Tradisi ini menjadi bagian hidup bagi warga asli Palembang, terutama yang tinggal di lingkungan kampung seperti Kawasan Tanggo Buntung, Kertapati, SU 1, SU 2, Plaju, dan tempat-tempat lainnya. Dahulu, istilah yang digunakan adalah guguk, mengacu pada tempat tinggal kasta masyarakat Palembang.

Ritual Rumpak-rumpak dilakukan setelah Salat Idul Fitri dan berlangsung selama 2-3 hari dari pagi hingga siang. Ini adalah ekspresi rasa syukur dan kebahagiaan masyarakat Palembang di kawasan Ulu dan Ilir, seperti yang dijelaskan oleh Mgs Arpan, warga Seberang Ulu 1.

Tradisi Sanjo ini mengharuskan semua rumah terbuka (open house) untuk disanjoi, di mana warga dari berbagai wilayah saling mengunjungi. Meskipun kadang mengakibatkan kemacetan di jalan, namun rasa sabar dan sukacita selalu terpancar. Sanjo bukan hanya menjalin silaturahmi dan maaf-memaafkan, tetapi juga menjadi ajang berkumpul dan berbagi kebahagiaan.

“Sanjo ini kearifan lokal yang selayaknya dipertahankan dan dilestarikan. Saling Sanjo tidak hanya menyambung tali silaturahmi dan saling maaf memaafkan, dengan adanya tradisi ini membuat masyarakat senang bisa silaturrahim sesama keluarga di hari lebaran,” katanya. 

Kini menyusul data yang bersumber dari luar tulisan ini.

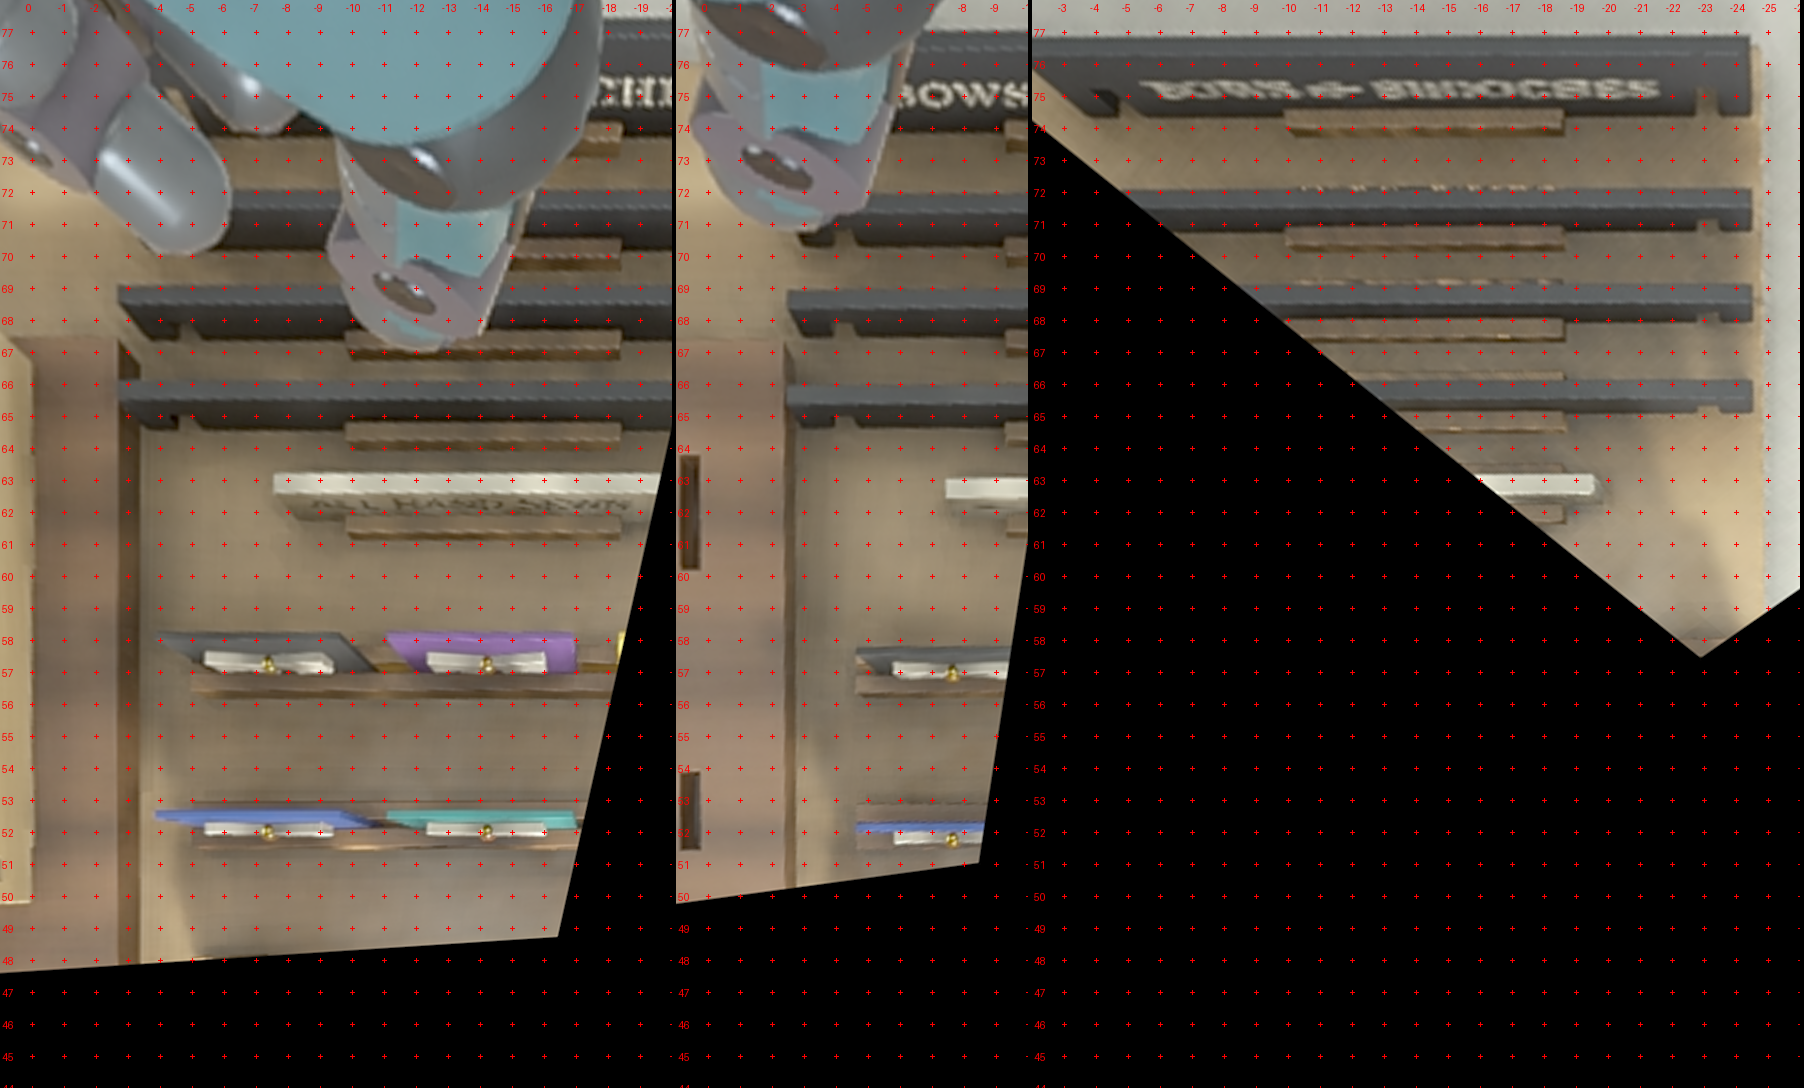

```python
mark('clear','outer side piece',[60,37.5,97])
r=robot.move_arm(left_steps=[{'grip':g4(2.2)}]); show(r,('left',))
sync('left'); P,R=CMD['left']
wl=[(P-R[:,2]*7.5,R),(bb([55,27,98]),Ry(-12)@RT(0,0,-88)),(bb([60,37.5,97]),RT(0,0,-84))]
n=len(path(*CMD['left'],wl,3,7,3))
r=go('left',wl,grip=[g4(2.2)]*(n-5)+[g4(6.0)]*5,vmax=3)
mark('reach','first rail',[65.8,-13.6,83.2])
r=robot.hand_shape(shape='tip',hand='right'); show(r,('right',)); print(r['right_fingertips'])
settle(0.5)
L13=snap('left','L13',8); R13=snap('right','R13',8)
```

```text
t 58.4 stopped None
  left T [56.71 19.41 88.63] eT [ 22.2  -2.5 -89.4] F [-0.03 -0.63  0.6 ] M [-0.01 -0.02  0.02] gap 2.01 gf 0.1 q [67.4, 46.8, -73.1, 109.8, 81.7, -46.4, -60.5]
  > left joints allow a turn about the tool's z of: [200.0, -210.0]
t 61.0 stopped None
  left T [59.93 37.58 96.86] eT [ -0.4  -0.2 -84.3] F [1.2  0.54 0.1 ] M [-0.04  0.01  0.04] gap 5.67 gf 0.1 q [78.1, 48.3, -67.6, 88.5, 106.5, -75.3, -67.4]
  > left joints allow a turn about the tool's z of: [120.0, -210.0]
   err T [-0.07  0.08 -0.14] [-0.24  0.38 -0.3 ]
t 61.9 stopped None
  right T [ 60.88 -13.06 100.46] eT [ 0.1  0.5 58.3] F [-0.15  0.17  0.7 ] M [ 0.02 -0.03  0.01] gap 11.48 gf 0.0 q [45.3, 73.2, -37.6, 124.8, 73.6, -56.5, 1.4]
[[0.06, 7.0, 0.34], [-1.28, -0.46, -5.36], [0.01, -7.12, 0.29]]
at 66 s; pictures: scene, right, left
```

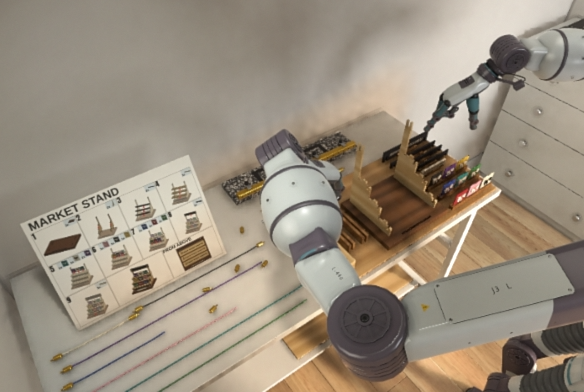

  Makanan khas Palembang seperti kue kering, kue basah, pempek, dan tekwan menjadi hidangan yang disajikan dengan semangat dalam tradisi Sanjo. Ibu-ibu dan gadis-gadis senang berbagi resep dan mencicipi hidangan lezat tersebut.

  Tradisi Sanjo biasanya dimulai dengan kunjungan kaum pria dari rumah ke rumah sejak hari pertama Idul Fitri. Ini menjadi momen istimewa karena terjadi dua kali dalam setahun, di Idul Fitri dan Idul Adha. Meskipun demikian, adat ini mulai tergerus dengan berkurangnya minat generasi muda yang sibuk dengan pekerjaan dan aktivitas modern.

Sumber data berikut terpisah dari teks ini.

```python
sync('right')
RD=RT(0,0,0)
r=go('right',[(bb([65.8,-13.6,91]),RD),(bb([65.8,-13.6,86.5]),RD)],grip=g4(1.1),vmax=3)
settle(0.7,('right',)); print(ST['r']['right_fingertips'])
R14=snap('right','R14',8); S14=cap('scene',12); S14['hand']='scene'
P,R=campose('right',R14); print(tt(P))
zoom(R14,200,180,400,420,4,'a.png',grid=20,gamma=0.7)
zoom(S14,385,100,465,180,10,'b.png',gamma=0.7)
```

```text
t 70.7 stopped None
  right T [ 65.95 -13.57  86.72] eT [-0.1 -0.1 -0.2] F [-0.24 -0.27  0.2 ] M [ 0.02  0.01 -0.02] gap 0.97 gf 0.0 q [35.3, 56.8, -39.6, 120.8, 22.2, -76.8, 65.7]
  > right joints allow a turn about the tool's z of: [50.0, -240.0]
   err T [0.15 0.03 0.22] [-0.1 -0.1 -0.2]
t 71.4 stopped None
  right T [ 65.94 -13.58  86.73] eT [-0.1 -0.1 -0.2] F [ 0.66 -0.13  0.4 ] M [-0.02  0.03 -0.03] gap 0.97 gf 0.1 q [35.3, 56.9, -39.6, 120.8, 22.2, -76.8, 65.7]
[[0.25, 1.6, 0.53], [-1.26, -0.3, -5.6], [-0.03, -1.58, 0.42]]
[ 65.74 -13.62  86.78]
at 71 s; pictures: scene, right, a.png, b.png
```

  Kgs Sofuan, warga 1 Ulu, menyatakan bahwa Sanjo adalah kebutuhan masyarakat Palembang yang harus dilestarikan. Meskipun ada perubahan dalam pola hidup, harapan tetap agar tradisi ini tetap dijaga agar tidak hilang ditelan zaman.

  “Dengan adanya Sanjo sanjoan merupakan adat isitiadat yang tidak pernah lekang oleh zaman. Hanya saja memang tradisi ini sedikit berkurang lantaran banyak tokoh agama, tokoh masyarakat yang sudah meninggal. Sedangkan generasi saat ini sedikit berubah karena zaman yang juga ikut berubah,” ujarnya. 

Sedangkan di OKI ada  Midang Bebuke dan Lomba Cang Incang. Pj Sekda OKI, Refly, mengumumkan bahwa persiapan untuk pelaksanaan Midang Bebuke telah dilakukan. Acara ini dijadwalkan berlangsung pada 12-13 April 2024 dan akan dibuka oleh Pj Bupati OKI. "Ini merupakan tahun kedua pelaksanaan Midang Bebuke," ungkap Refly.

  Midang Bebuke akan melibatkan sembilan kelurahan, antara lain Kelurahan Paku, Kelurahan Sukadana, Kelurahan Sidakersa, Kelurahan Mangun Jaya, Perigi, Kayuagung Asli, Jua-jua, Kedaton, dan Cinta Raja. Kelurahan Tanjung Rancing juga turut serta dalam acara ini.